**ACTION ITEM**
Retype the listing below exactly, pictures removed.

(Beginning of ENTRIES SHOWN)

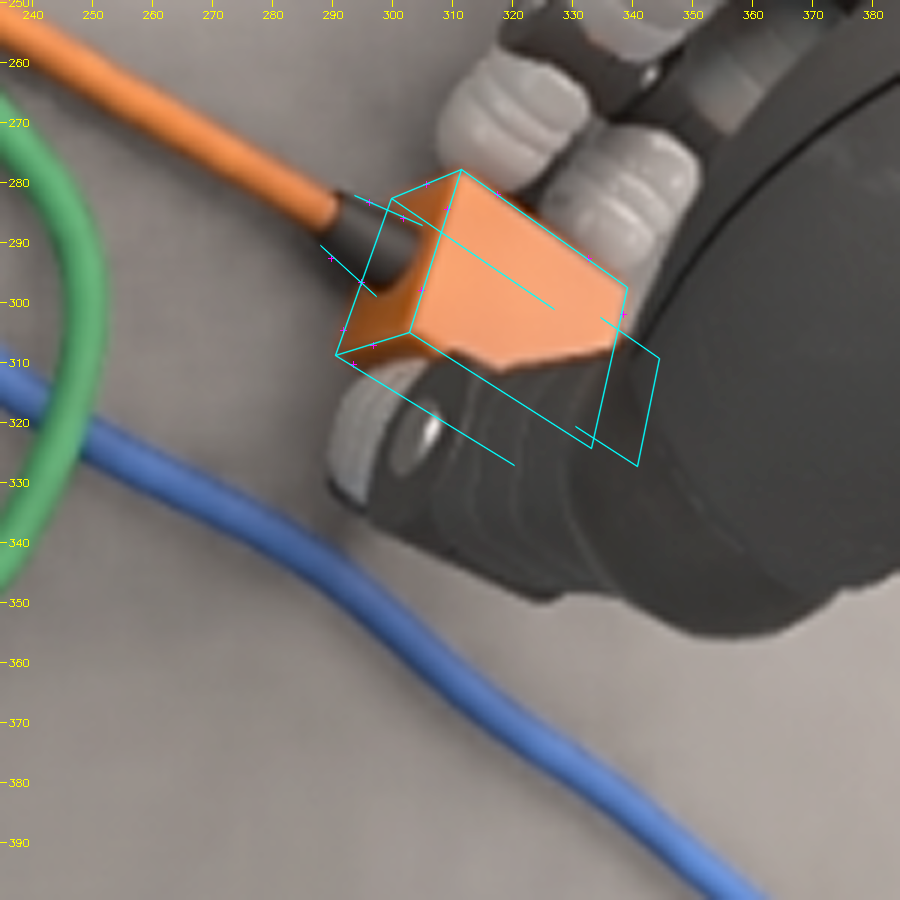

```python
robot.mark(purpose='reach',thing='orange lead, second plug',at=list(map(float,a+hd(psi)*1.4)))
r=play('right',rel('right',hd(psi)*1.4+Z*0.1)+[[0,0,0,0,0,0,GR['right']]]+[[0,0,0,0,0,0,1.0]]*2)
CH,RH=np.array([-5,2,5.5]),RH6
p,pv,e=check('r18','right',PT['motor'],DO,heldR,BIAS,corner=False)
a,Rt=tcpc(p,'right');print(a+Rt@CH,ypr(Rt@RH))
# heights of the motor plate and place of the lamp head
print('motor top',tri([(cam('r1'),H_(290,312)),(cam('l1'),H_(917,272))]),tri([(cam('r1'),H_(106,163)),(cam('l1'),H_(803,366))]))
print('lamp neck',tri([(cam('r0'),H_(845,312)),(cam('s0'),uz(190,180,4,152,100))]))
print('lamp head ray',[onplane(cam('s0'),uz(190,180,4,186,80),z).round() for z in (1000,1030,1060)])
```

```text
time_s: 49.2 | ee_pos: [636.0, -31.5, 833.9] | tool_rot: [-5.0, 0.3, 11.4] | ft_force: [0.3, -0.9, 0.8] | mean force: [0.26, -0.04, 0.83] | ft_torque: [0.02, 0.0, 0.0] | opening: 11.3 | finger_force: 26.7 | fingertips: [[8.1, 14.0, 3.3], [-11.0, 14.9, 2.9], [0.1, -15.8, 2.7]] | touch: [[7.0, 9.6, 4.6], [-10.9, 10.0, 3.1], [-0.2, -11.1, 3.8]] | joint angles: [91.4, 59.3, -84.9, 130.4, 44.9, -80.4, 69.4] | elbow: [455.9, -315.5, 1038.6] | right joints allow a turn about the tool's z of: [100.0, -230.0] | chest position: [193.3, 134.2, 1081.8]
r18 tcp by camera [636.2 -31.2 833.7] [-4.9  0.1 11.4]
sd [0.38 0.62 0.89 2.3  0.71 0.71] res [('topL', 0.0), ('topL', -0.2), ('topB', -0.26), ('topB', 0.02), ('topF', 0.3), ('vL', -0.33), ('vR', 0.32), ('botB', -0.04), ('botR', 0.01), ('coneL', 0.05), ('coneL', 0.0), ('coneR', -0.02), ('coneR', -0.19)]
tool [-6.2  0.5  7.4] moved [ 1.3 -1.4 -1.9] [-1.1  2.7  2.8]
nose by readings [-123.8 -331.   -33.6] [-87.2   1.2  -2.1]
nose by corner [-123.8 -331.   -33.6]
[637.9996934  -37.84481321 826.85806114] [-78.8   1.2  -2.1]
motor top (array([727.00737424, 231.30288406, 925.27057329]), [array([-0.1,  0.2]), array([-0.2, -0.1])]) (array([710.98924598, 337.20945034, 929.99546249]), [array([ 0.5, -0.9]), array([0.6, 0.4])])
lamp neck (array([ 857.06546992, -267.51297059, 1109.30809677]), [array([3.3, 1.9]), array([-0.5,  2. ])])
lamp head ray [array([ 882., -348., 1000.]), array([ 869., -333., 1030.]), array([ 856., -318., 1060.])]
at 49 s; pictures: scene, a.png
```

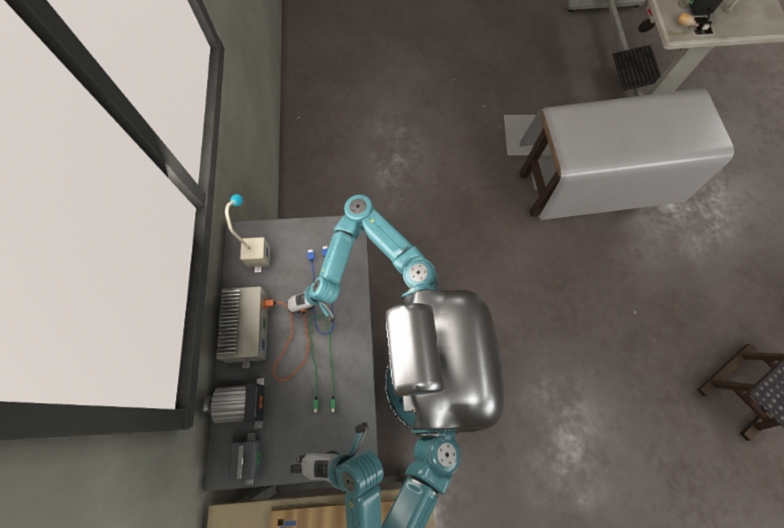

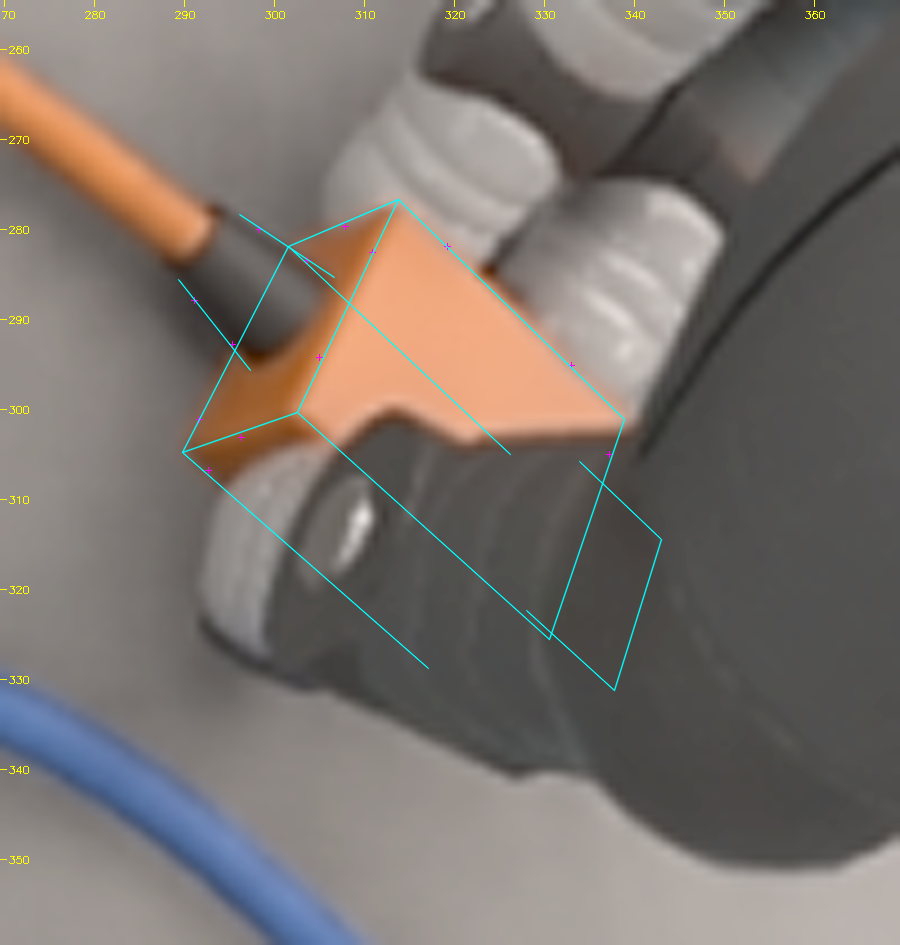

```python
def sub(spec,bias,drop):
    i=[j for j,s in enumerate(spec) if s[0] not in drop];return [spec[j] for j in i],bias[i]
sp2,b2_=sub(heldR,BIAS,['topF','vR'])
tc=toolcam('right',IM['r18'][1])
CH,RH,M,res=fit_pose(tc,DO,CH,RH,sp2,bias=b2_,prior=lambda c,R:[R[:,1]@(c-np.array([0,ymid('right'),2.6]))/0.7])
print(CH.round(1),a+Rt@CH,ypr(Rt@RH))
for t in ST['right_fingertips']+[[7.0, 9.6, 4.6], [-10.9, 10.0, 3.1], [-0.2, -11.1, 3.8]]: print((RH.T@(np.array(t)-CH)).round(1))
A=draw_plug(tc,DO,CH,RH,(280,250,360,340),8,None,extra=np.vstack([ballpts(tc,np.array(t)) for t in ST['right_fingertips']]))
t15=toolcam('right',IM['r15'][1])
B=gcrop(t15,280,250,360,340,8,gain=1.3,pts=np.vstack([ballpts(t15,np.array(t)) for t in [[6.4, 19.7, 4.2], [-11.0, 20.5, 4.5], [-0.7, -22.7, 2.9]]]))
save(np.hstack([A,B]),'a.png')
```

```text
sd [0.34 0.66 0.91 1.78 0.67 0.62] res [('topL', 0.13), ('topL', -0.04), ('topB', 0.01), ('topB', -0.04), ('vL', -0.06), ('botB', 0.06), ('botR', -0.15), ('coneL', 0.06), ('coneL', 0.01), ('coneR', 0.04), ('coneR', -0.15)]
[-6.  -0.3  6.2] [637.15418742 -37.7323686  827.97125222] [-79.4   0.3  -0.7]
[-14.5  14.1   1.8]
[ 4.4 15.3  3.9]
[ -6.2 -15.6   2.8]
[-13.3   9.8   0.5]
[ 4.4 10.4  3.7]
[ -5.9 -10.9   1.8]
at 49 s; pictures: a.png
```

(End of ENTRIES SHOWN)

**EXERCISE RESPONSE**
```python
robot.mark(purpose='reach',thing='orange lead, second plug',at=list(map(float,a+hd(psi)*1.4)))
r=play('right',rel('right',hd(psi)*1.4+Z*0.1)+[[0,0,0,0,0,0,GR['right']]]+[[0,0,0,0,0,0,1.0]]*2)
CH,RH=np.array([-5,2,5.5]),RH6
p,pv,e=check('r18','right',PT['motor'],DO,heldR,BIAS,corner=False)
a,Rt=tcpc(p,'right');print(a+Rt@CH,ypr(Rt@RH))
# heights of the motor plate and place of the lamp head
print('motor top',tri([(cam('r1'),H_(290,312)),(cam('l1'),H_(917,272))]),tri([(cam('r1'),H_(106,163)),(cam('l1'),H_(803,366))]))
print('lamp neck',tri([(cam('r0'),H_(845,312)),(cam('s0'),uz(190,180,4,152,100))]))
print('lamp head ray',[onplane(cam('s0'),uz(190,180,4,186,80),z).round() for z in (1000,1030,1060)])
```

```text
time_s: 49.2 | ee_pos: [636.0, -31.5, 833.9] | tool_rot: [-5.0, 0.3, 11.4] | ft_force: [0.3, -0.9, 0.8] | mean force: [0.26, -0.04, 0.83] | ft_torque: [0.02, 0.0, 0.0] | opening: 11.3 | finger_force: 26.7 | fingertips: [[8.1, 14.0, 3.3], [-11.0, 14.9, 2.9], [0.1, -15.8, 2.7]] | touch: [[7.0, 9.6, 4.6], [-10.9, 10.0, 3.1], [-0.2, -11.1, 3.8]] | joint angles: [91.4, 59.3, -84.9, 130.4, 44.9, -80.4, 69.4] | elbow: [455.9, -315.5, 1038.6] | right joints allow a turn about the tool's z of: [100.0, -230.0] | chest position: [193.3, 134.2, 1081.8]
r18 tcp by camera [636.2 -31.2 833.7] [-4.9  0.1 11.4]
sd [0.38 0.62 0.89 2.3  0.71 0.71] res [('topL', 0.0), ('topL', -0.2), ('topB', -0.26), ('topB', 0.02), ('topF', 0.3), ('vL', -0.33), ('vR', 0.32), ('botB', -0.04), ('botR', 0.01), ('coneL', 0.05), ('coneL', 0.0), ('coneR', -0.02), ('coneR', -0.19)]
tool [-6.2  0.5  7.4] moved [ 1.3 -1.4 -1.9] [-1.1  2.7  2.8]
nose by readings [-123.8 -331.   -33.6] [-87.2   1.2  -2.1]
nose by corner [-123.8 -331.   -33.6]
[637.9996934  -37.84481321 826.85806114] [-78.8   1.2  -2.1]
motor top (array([727.00737424, 231.30288406, 925.27057329]), [array([-0.1,  0.2]), array([-0.2, -0.1])]) (array([710.98924598, 337.20945034, 929.99546249]), [array([ 0.5, -0.9]), array([0.6, 0.4])])
lamp neck (array([ 857.06546992, -267.51297059, 1109.30809677]), [array([3.3, 1.9]), array([-0.5,  2. ])])
lamp head ray [array([ 882., -348., 1000.]), array([ 869., -333., 1030.]), array([ 856., -318., 1060.])]
at 49 s; pictures: scene, a.png
```



```python
def sub(spec,bias,drop):
    i=[j for j,s in enumerate(spec) if s[0] not in drop];return [spec[j] for j in i],bias[i]
sp2,b2_=sub(heldR,BIAS,['topF','vR'])
tc=toolcam('right',IM['r18'][1])
CH,RH,M,res=fit_pose(tc,DO,CH,RH,sp2,bias=b2_,prior=lambda c,R:[R[:,1]@(c-np.array([0,ymid('right'),2.6]))/0.7])
print(CH.round(1),a+Rt@CH,ypr(Rt@RH))
for t in ST['right_fingertips']+[[7.0, 9.6, 4.6], [-10.9, 10.0, 3.1], [-0.2, -11.1, 3.8]]: print((RH.T@(np.array(t)-CH)).round(1))
A=draw_plug(tc,DO,CH,RH,(280,250,360,340),8,None,extra=np.vstack([ballpts(tc,np.array(t)) for t in ST['right_fingertips']]))
t15=toolcam('right',IM['r15'][1])
B=gcrop(t15,280,250,360,340,8,gain=1.3,pts=np.vstack([ballpts(t15,np.array(t)) for t in [[6.4, 19.7, 4.2], [-11.0, 20.5, 4.5], [-0.7, -22.7, 2.9]]]))
save(np.hstack([A,B]),'a.png')
```

```text
sd [0.34 0.66 0.91 1.78 0.67 0.62] res [('topL', 0.13), ('topL', -0.04), ('topB', 0.01), ('topB', -0.04), ('vL', -0.06), ('botB', 0.06), ('botR', -0.15), ('coneL', 0.06), ('coneL', 0.01), ('coneR', 0.04), ('coneR', -0.15)]
[-6.  -0.3  6.2] [637.15418742 -37.7323686  827.97125222] [-79.4   0.3  -0.7]
[-14.5  14.1   1.8]
[ 4.4 15.3  3.9]
[ -6.2 -15.6   2.8]
[-13.3   9.8   0.5]
[ 4.4 10.4  3.7]
[ -5.9 -10.9   1.8]
at 49 s; pictures: a.png
```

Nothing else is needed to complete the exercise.